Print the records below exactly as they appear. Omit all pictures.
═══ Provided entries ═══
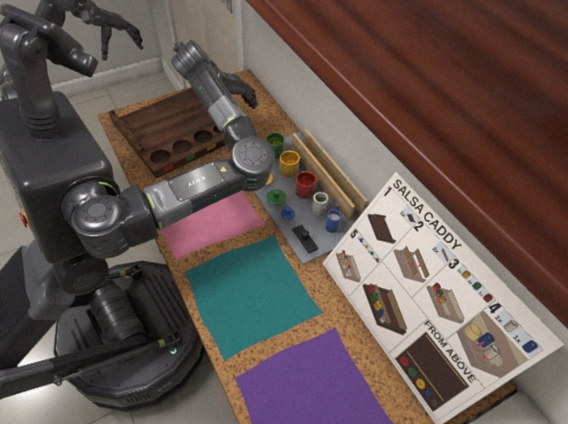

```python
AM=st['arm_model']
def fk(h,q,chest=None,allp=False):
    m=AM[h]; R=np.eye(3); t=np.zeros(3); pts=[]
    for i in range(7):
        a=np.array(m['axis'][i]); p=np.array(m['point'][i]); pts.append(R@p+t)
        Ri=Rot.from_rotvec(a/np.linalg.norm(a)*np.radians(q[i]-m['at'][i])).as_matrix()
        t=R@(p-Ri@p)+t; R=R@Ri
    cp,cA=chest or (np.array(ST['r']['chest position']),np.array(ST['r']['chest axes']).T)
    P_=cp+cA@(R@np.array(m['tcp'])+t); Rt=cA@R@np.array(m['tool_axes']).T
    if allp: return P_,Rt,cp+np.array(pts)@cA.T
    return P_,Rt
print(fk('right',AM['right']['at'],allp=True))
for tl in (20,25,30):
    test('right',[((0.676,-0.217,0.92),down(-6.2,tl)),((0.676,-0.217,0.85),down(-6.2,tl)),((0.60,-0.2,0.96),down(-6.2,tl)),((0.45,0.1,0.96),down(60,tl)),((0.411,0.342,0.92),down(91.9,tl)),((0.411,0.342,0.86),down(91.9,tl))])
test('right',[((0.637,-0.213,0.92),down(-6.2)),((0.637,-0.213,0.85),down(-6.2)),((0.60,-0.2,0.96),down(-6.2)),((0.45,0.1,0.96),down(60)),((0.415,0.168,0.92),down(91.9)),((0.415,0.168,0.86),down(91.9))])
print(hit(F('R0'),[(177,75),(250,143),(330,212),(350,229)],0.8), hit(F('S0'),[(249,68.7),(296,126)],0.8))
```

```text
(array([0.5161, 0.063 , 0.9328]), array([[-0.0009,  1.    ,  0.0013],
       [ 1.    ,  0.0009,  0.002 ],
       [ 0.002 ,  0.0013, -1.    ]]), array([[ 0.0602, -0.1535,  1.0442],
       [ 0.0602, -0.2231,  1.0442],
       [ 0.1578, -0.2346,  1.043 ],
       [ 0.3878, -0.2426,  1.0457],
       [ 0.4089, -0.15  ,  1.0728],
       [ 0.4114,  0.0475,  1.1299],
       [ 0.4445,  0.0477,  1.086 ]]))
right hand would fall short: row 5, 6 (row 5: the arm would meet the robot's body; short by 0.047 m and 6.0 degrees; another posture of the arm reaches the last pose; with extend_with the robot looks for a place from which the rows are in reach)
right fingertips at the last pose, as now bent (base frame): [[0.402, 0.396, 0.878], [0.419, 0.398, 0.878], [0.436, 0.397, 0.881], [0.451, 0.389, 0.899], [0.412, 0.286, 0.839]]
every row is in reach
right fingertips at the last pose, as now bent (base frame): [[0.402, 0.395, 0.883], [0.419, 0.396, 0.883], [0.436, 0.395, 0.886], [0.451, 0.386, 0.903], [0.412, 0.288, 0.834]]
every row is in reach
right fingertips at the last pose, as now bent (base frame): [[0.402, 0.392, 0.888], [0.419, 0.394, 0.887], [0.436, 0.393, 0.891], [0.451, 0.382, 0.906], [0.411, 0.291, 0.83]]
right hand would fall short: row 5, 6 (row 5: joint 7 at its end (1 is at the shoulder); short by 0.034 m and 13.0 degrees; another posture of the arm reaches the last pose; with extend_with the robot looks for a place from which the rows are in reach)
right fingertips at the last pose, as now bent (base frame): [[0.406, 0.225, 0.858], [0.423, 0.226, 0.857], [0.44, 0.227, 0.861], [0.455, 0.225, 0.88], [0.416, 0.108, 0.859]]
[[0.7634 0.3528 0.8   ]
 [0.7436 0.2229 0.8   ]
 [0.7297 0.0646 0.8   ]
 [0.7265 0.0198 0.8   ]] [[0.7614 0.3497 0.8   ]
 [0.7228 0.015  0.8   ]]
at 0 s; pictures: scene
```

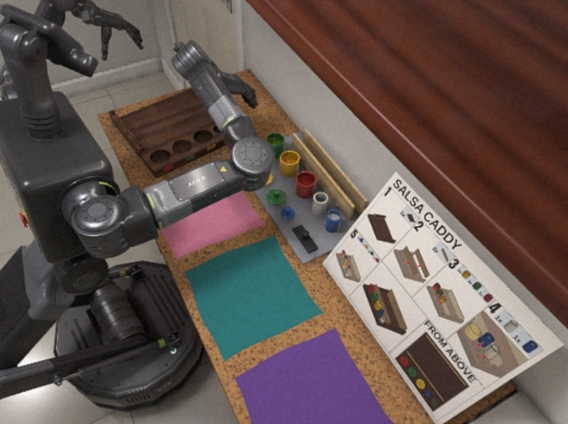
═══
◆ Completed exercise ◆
```python
AM=st['arm_model']
def fk(h,q,chest=None,allp=False):
    m=AM[h]; R=np.eye(3); t=np.zeros(3); pts=[]
    for i in range(7):
        a=np.array(m['axis'][i]); p=np.array(m['point'][i]); pts.append(R@p+t)
        Ri=Rot.from_rotvec(a/np.linalg.norm(a)*np.radians(q[i]-m['at'][i])).as_matrix()
        t=R@(p-Ri@p)+t; R=R@Ri
    cp,cA=chest or (np.array(ST['r']['chest position']),np.array(ST['r']['chest axes']).T)
    P_=cp+cA@(R@np.array(m['tcp'])+t); Rt=cA@R@np.array(m['tool_axes']).T
    if allp: return P_,Rt,cp+np.array(pts)@cA.T
    return P_,Rt
print(fk('right',AM['right']['at'],allp=True))
for tl in (20,25,30):
    test('right',[((0.676,-0.217,0.92),down(-6.2,tl)),((0.676,-0.217,0.85),down(-6.2,tl)),((0.60,-0.2,0.96),down(-6.2,tl)),((0.45,0.1,0.96),down(60,tl)),((0.411,0.342,0.92),down(91.9,tl)),((0.411,0.342,0.86),down(91.9,tl))])
test('right',[((0.637,-0.213,0.92),down(-6.2)),((0.637,-0.213,0.85),down(-6.2)),((0.60,-0.2,0.96),down(-6.2)),((0.45,0.1,0.96),down(60)),((0.415,0.168,0.92),down(91.9)),((0.415,0.168,0.86),down(91.9))])
print(hit(F('R0'),[(177,75),(250,143),(330,212),(350,229)],0.8), hit(F('S0'),[(249,68.7),(296,126)],0.8))
```

```text
(array([0.5161, 0.063 , 0.9328]), array([[-0.0009,  1.    ,  0.0013],
       [ 1.    ,  0.0009,  0.002 ],
       [ 0.002 ,  0.0013, -1.    ]]), array([[ 0.0602, -0.1535,  1.0442],
       [ 0.0602, -0.2231,  1.0442],
       [ 0.1578, -0.2346,  1.043 ],
       [ 0.3878, -0.2426,  1.0457],
       [ 0.4089, -0.15  ,  1.0728],
       [ 0.4114,  0.0475,  1.1299],
       [ 0.4445,  0.0477,  1.086 ]]))
right hand would fall short: row 5, 6 (row 5: the arm would meet the robot's body; short by 0.047 m and 6.0 degrees; another posture of the arm reaches the last pose; with extend_with the robot looks for a place from which the rows are in reach)
right fingertips at the last pose, as now bent (base frame): [[0.402, 0.396, 0.878], [0.419, 0.398, 0.878], [0.436, 0.397, 0.881], [0.451, 0.389, 0.899], [0.412, 0.286, 0.839]]
every row is in reach
right fingertips at the last pose, as now bent (base frame): [[0.402, 0.395, 0.883], [0.419, 0.396, 0.883], [0.436, 0.395, 0.886], [0.451, 0.386, 0.903], [0.412, 0.288, 0.834]]
every row is in reach
right fingertips at the last pose, as now bent (base frame): [[0.402, 0.392, 0.888], [0.419, 0.394, 0.887], [0.436, 0.393, 0.891], [0.451, 0.382, 0.906], [0.411, 0.291, 0.83]]
right hand would fall short: row 5, 6 (row 5: joint 7 at its end (1 is at the shoulder); short by 0.034 m and 13.0 degrees; another posture of the arm reaches the last pose; with extend_with the robot looks for a place from which the rows are in reach)
right fingertips at the last pose, as now bent (base frame): [[0.406, 0.225, 0.858], [0.423, 0.226, 0.857], [0.44, 0.227, 0.861], [0.455, 0.225, 0.88], [0.416, 0.108, 0.859]]
[[0.7634 0.3528 0.8   ]
 [0.7436 0.2229 0.8   ]
 [0.7297 0.0646 0.8   ]
 [0.7265 0.0198 0.8   ]] [[0.7614 0.3497 0.8   ]
 [0.7228 0.015  0.8   ]]
at 0 s; pictures: scene
```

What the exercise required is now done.